That is the point of debugging your code. By reducing your code to a small snippet, you stepwise eliminate all unrelated parts. And usually, if the symptom goes away between two editions of your program, it is highly likely that the part you changed last is related to the symptom.
--- When my code was significantly simpler, that was the case, but having spend enough time in the kernel and in other real-time systems, 9 times out of 10, changing a line of code and seeing a change in behavior were unrelated because the underlying trigger was 1000's of lines away in code that seemed to work perfectly in all other cases.

Case in point was a kernel hang -- would run for up to days w/no problem, then hang, so finding 1 line to change out of 5000 and waiting for days wasn't the most ideal solution for debugging. in fact trying to break apart pieces only led to management thinking that there really was no problem or that the product should be released anyway -- because pieces would work. It was only when all the subsystems were tied together than one subsys relying on annother that called a third didn't release a deeply held lock -- so after the damage was done, only rarely would the locks go that deeply and hit the 'stuck lock'....

I could detail about 10-20 other similar situations, where none of them were simple bugs -- I was given these problems to solve because they weren't easy and couldn't be solved by simplification and simplification was only a waist of my time (not that I didn't try where possible). The one that froze every few days - I optimized the hell out of the code so it froze < 2-3 hours... then finally down to <45 minutes.
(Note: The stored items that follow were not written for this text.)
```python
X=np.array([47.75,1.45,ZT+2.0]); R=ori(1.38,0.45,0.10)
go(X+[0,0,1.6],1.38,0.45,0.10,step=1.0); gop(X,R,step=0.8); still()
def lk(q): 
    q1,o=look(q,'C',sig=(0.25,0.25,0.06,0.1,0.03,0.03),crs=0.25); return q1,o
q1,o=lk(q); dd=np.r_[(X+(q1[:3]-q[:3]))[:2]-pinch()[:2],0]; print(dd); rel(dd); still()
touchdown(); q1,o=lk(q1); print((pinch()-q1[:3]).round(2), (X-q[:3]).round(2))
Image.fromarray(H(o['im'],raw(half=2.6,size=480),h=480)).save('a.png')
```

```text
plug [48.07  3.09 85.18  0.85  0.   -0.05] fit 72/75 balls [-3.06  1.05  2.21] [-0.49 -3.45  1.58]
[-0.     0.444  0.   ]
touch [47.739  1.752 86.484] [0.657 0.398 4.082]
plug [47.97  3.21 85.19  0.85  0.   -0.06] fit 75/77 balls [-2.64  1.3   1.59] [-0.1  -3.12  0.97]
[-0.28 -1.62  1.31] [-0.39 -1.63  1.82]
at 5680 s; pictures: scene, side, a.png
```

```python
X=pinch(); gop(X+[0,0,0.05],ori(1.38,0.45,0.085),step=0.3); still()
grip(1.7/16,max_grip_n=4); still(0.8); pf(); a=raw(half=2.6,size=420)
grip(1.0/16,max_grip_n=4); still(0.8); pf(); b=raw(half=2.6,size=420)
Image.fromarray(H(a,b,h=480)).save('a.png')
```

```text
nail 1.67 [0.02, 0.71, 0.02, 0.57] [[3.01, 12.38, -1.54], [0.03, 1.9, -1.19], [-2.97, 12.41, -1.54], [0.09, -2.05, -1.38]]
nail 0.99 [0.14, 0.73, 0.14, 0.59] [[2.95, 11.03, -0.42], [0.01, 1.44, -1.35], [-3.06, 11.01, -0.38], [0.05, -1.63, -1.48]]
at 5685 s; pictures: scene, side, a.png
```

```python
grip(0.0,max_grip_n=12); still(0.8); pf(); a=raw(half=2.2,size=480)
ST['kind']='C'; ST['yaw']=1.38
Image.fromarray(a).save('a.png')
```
My manager was pissed at me spending so much time optimizing, but when I got it to happen frequently enough, I was able to catch it in the act and finally solve the problem. Insisted on a full 7-day run-test as proof that the bug was gone...it passed, and I got downgrade my next review for wasting time optimizing the product and requiring too long for testing.

Generally, I've been trying to use perl as a higher order language, but that's when the slightest variance in my understanding and how it really works (right or wrong) leads to big brokenness later on.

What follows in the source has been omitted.